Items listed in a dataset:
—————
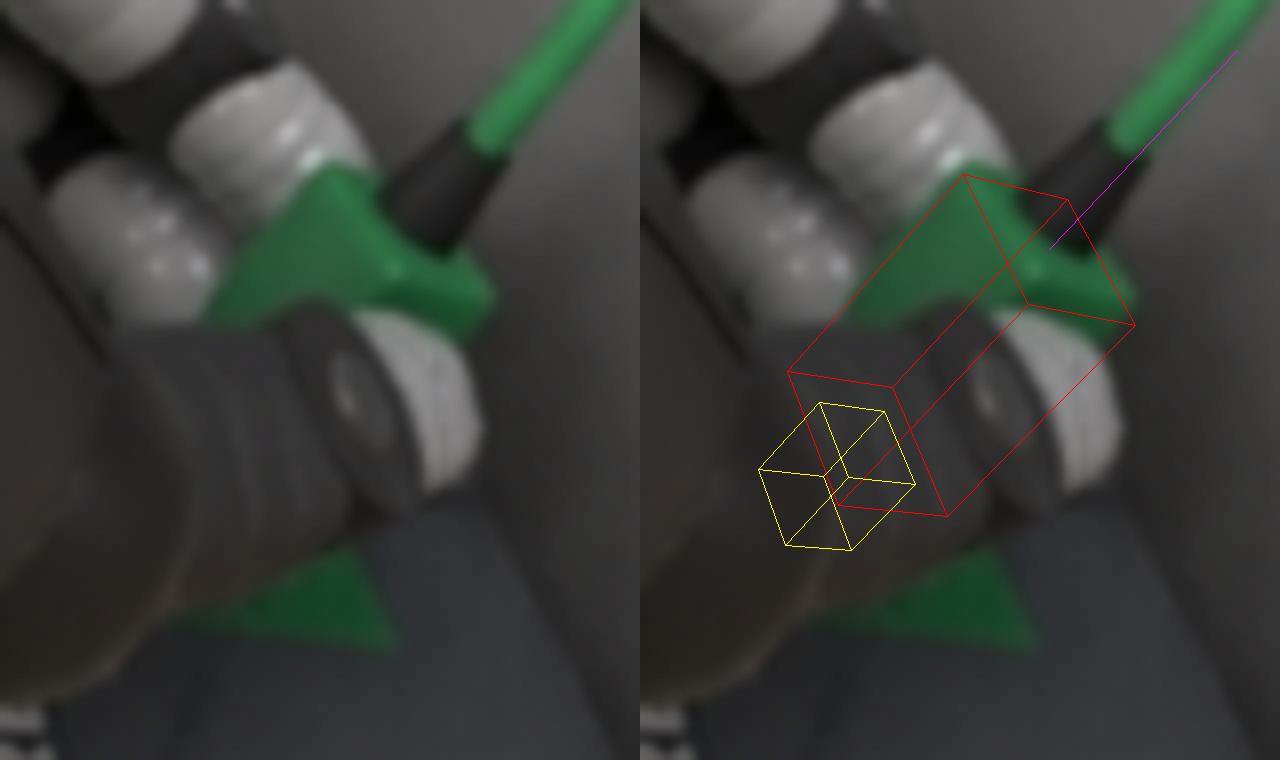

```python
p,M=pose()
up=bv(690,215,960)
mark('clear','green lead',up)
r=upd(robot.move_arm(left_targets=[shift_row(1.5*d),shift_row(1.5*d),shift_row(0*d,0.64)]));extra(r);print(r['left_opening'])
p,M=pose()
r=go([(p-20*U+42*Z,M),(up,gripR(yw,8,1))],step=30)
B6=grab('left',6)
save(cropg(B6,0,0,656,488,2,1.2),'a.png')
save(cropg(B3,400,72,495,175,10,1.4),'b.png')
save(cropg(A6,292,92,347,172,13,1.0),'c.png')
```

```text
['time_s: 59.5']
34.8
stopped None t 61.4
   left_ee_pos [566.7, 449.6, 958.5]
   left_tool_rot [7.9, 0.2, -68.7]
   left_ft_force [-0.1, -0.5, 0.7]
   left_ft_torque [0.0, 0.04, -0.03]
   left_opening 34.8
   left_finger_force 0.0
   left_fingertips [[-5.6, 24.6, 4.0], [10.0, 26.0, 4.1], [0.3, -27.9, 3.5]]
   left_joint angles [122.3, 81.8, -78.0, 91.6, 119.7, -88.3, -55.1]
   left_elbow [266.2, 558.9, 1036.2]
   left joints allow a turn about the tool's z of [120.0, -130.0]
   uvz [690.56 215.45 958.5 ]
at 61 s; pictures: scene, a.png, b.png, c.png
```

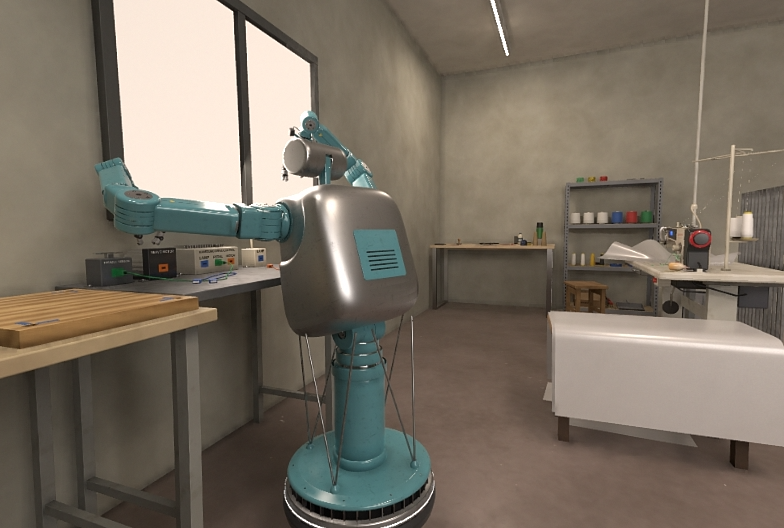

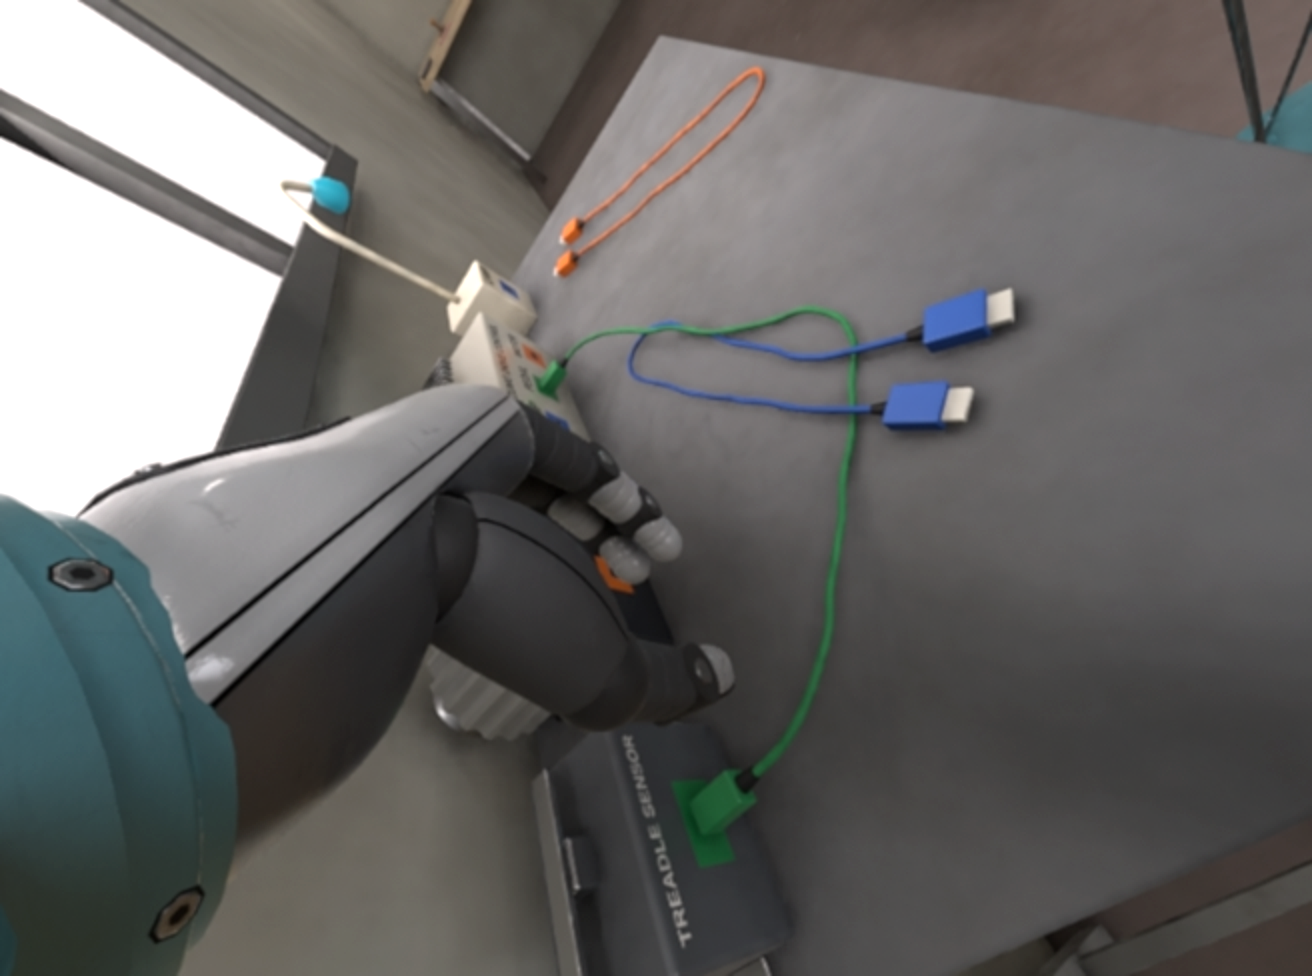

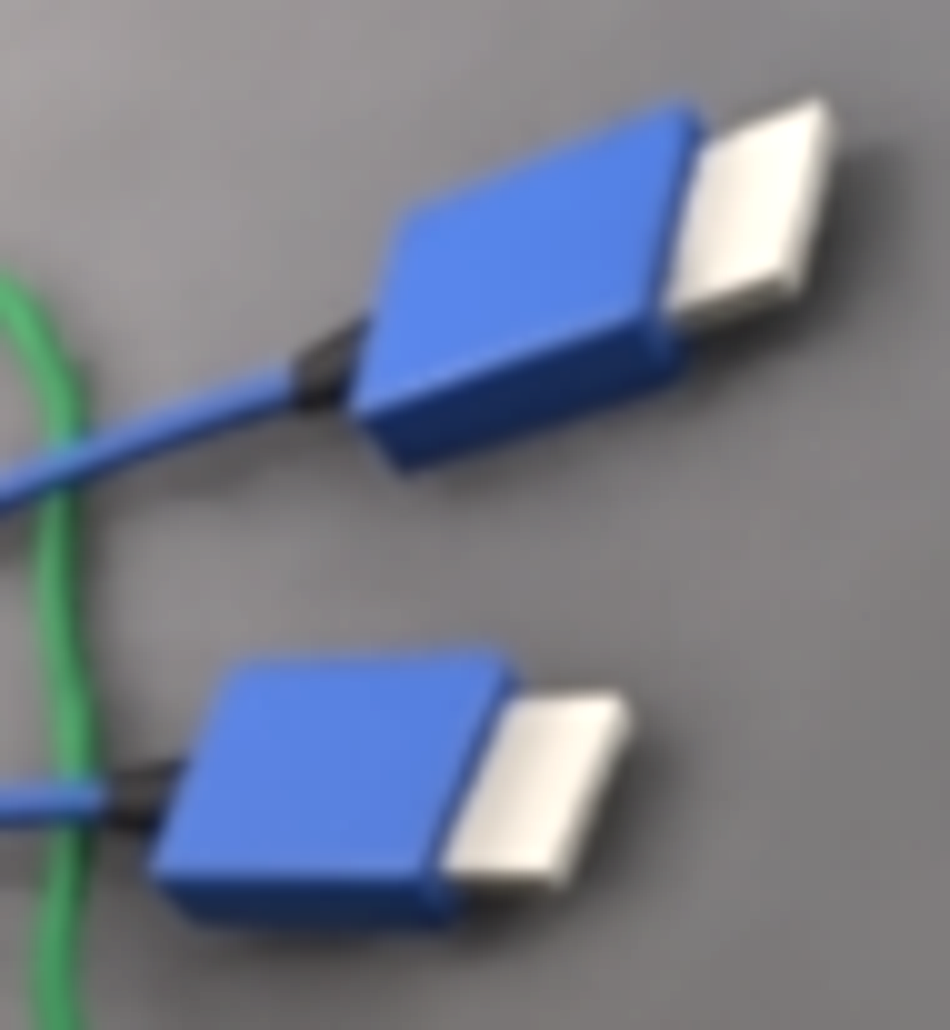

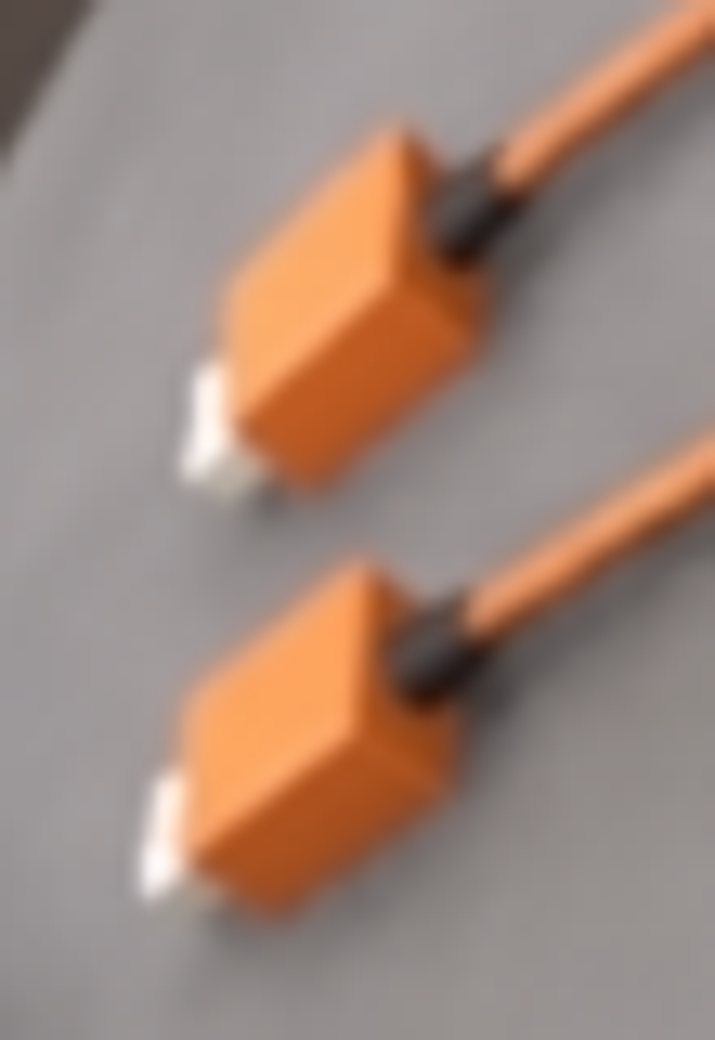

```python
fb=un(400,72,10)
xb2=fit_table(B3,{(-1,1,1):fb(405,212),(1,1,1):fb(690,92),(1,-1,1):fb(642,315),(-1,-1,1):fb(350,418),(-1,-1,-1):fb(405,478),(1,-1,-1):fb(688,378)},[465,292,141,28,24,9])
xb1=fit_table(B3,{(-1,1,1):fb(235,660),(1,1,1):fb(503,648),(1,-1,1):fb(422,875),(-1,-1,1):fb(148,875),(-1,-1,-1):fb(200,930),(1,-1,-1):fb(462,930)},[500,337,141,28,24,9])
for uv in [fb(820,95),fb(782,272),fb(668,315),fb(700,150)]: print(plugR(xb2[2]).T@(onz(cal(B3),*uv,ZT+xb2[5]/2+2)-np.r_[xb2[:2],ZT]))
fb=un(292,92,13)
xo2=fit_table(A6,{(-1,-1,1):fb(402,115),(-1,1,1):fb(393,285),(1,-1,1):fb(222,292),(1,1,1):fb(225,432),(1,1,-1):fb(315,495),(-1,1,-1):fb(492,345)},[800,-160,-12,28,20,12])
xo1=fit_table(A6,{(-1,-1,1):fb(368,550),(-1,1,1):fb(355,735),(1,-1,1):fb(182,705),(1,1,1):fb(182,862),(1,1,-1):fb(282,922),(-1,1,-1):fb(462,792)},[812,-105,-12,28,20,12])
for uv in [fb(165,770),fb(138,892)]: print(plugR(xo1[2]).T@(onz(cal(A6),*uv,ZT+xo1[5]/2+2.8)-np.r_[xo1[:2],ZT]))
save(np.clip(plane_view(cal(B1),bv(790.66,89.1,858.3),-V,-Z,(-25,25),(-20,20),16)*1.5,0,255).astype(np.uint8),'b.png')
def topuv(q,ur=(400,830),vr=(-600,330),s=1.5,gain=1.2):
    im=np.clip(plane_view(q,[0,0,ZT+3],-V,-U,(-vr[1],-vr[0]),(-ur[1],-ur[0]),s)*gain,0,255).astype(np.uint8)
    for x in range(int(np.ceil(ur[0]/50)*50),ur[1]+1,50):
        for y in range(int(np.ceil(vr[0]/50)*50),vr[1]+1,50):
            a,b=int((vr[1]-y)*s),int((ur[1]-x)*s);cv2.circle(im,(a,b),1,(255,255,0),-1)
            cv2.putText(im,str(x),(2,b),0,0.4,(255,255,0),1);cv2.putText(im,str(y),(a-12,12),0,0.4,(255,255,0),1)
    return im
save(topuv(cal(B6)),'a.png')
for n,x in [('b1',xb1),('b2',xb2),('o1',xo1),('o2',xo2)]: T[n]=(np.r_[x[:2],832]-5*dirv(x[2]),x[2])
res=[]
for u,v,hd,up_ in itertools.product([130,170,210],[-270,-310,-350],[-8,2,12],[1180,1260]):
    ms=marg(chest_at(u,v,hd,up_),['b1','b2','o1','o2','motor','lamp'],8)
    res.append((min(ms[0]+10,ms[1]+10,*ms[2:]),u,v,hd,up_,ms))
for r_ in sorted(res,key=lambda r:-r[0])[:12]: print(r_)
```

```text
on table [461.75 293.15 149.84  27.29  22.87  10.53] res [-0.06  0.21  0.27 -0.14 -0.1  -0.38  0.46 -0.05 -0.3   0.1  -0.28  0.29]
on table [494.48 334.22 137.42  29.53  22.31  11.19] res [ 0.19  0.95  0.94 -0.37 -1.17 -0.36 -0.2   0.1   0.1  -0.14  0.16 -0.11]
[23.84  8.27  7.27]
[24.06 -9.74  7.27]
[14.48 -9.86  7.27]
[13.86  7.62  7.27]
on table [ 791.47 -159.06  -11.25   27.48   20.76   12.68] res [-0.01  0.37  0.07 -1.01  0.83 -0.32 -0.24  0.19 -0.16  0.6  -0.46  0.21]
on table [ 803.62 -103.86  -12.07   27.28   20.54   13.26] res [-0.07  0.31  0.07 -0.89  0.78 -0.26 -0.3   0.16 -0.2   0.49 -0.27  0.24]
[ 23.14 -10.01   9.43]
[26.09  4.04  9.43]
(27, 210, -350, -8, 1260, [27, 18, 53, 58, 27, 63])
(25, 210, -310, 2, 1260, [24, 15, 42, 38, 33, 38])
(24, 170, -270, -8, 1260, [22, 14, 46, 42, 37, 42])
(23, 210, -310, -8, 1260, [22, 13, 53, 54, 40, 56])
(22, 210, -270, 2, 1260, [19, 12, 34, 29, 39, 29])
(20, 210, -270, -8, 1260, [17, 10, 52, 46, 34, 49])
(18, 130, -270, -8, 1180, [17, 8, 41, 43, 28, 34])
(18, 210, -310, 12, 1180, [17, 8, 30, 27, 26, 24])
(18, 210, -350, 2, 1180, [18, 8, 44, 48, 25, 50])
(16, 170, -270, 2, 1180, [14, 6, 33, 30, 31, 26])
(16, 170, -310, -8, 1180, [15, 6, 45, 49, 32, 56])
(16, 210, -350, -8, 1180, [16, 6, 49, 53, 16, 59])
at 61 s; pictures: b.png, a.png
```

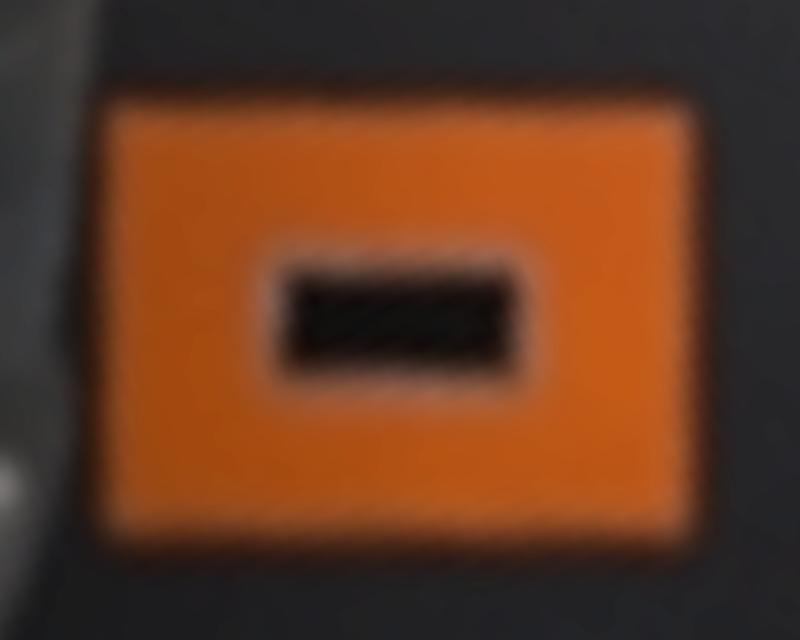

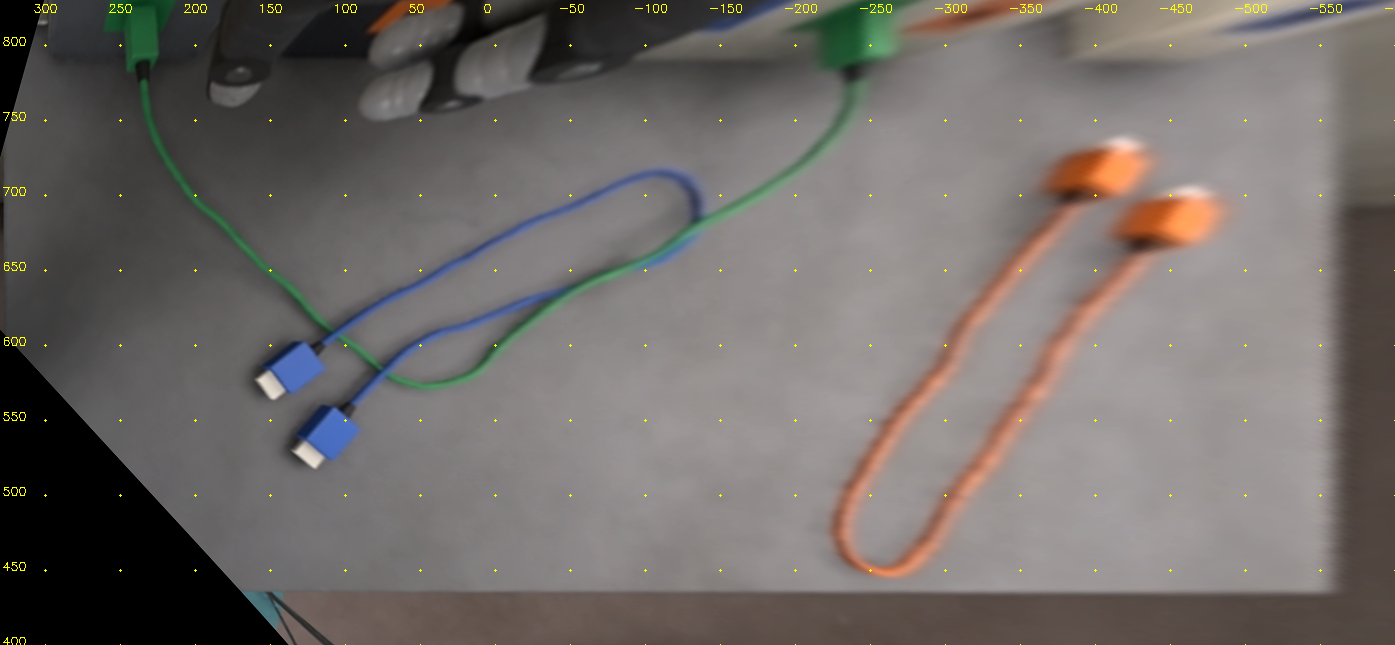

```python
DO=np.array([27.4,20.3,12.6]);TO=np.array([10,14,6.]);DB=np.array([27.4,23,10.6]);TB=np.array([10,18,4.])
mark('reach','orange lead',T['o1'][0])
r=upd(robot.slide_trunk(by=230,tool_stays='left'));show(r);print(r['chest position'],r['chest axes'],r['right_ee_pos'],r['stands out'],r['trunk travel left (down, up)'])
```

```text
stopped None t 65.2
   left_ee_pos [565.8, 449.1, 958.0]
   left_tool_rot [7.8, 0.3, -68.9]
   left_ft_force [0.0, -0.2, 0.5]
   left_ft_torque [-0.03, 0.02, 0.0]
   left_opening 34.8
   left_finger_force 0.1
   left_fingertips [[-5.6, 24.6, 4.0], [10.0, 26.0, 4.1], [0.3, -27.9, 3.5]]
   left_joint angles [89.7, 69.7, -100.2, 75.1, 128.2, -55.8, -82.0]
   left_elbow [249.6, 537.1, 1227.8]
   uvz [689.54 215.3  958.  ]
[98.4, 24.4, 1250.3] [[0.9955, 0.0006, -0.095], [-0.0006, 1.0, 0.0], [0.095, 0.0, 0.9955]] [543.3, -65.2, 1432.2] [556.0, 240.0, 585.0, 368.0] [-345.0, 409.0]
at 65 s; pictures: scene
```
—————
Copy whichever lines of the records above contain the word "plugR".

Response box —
for uv in [fb(820,95),fb(782,272),fb(668,315),fb(700,150)]: print(plugR(xb2[2]).T@(onz(cal(B3),*uv,ZT+xb2[5]/2+2)-np.r_[xb2[:2],ZT]))
for uv in [fb(165,770),fb(138,892)]: print(plugR(xo1[2]).T@(onz(cal(A6),*uv,ZT+xo1[5]/2+2.8)-np.r_[xo1[:2],ZT]))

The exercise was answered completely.